Saturday, November 26, 2011

The Movies of My Life

Jacques Tati’s Playtime (1967) is a film that I find myself returning to every two or three years. If pressed to tell you why, I’m not sure I could. Not with any degree of firm conviction, anyway. To say that it is a comedy is correct, on the face of it, but if you watched it expecting belly laughs like you might experience with, say, Laurel and Hardy, you’d be disappointed. I have seen it at least 4 times, and I have never really laughed out loud at anything onscreen. Playtime’s pleasures are more quiet and sly than robust.

I ‘ve always had this little crazy theory lurking in the back corners of my mind that Jacques Tati got the inspiration for Playtime from an ant farm. Yeah, an ant farm – That thing with a colony of ants sandwiched between two plates of glass. That’s what I feel like when I watch Playtime: It’s an observation of a species.

Tati had already has a big hit with Playtime’s predecessor Mon Oncle, which takes a look at the impersonal modern world, as M. Hulot struggles to cope with a futuristic house. As good as Mon Oncle is, it’s view of the modern world is a tad sour. Playtime, on the other hand, can be seen as a celebration of humanity on the face of the onslaught of modernism.
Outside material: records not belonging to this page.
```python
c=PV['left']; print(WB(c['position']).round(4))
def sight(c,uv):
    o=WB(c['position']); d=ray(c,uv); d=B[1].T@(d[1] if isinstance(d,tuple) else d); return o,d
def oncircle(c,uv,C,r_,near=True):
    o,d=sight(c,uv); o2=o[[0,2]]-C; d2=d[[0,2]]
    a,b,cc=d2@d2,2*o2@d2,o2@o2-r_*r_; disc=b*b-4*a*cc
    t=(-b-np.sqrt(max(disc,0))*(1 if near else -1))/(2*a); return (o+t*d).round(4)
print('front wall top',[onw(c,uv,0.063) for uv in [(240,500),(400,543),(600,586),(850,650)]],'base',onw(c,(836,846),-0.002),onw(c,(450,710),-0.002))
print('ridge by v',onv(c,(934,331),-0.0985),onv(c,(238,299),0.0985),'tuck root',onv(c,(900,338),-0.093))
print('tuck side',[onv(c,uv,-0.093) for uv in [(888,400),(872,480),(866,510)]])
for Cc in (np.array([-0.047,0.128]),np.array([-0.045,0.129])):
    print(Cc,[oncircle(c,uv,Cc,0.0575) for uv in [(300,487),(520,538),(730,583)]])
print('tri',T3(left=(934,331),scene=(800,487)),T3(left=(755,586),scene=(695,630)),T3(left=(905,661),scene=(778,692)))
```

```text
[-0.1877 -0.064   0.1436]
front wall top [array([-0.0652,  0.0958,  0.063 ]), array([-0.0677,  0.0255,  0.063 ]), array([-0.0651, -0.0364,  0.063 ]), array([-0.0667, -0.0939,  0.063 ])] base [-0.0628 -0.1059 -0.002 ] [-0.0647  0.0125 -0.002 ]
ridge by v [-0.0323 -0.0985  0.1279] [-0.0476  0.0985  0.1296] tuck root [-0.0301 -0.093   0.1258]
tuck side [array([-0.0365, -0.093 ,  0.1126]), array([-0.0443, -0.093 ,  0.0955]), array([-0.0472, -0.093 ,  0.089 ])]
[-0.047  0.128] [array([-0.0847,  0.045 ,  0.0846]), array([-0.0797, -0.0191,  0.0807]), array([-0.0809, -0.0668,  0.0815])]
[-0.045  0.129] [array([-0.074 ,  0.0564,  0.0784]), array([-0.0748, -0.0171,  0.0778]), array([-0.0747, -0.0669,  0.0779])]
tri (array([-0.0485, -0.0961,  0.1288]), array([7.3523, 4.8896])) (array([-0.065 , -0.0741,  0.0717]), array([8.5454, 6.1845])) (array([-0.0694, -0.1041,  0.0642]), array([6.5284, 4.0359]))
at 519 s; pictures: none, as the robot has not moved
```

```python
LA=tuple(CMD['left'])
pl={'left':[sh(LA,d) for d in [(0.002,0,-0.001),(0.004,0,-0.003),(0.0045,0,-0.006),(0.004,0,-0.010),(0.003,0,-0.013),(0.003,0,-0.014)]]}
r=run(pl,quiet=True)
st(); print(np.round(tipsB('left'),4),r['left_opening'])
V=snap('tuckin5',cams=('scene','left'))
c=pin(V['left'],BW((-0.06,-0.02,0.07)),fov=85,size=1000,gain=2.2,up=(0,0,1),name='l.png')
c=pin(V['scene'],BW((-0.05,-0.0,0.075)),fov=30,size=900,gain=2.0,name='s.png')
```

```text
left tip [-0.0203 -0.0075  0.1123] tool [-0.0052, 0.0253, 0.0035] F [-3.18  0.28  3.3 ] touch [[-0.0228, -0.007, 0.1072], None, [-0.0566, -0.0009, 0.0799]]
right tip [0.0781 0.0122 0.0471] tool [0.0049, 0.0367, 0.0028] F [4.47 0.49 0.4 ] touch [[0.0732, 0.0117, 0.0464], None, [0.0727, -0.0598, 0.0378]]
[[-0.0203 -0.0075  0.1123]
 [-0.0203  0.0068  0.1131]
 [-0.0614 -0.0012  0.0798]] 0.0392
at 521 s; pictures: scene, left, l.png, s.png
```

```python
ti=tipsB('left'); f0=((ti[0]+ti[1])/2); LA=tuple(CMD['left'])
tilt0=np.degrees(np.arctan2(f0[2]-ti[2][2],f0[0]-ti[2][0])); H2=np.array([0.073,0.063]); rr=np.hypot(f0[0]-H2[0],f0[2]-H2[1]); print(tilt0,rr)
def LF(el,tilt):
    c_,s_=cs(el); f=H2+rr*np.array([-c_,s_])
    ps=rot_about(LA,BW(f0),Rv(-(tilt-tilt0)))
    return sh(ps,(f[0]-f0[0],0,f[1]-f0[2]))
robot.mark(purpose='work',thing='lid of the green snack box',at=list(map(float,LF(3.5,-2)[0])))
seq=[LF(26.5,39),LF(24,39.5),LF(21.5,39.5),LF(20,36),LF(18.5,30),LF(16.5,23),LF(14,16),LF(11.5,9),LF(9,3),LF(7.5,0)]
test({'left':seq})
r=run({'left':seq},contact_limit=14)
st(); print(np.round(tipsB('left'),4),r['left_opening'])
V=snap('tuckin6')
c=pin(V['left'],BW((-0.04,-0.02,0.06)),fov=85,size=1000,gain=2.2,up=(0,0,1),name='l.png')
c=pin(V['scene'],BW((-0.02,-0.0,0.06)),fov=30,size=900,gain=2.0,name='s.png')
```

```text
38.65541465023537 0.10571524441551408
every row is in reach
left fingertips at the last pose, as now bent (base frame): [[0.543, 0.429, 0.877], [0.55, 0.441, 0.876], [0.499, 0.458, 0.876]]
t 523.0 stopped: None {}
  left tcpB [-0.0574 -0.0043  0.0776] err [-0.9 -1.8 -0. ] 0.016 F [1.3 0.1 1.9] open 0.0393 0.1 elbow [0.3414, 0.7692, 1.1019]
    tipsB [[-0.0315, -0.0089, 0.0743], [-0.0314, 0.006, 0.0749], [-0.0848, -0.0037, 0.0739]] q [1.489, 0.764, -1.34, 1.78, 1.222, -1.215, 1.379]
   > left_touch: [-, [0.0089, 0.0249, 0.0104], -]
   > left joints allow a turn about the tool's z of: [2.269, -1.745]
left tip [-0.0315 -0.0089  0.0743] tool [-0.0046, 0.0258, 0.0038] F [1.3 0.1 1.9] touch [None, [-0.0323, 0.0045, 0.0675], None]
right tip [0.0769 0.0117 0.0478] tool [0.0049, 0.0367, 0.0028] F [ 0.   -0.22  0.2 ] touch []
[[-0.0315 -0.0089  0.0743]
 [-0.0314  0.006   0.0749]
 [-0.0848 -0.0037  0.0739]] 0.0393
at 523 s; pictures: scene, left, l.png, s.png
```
The film revolves around M. Hulots experiences in a world of glass and concrete. Early in the film, he has an appointment with some bureaucrat for some reason or another. This is one of the first of the film slyly humorous scenes. Hulot waits while an elderly security guard punches numbers into a huge bank of buttons and lights. He sits and waits, and finally we start to hear the clicking of shoes on a hard floor as the camera looks down a long corridor. Finally, a speck appears at the other end, and the man walks up to meet him. To describe this scene does it no justice, but in seeing it in a theatre, the ludicrousness of the little man, the long, long hallway, and the clicky shoes is disarmingly funny. It’s a normal human being doing a normal thing in an absurd scenario.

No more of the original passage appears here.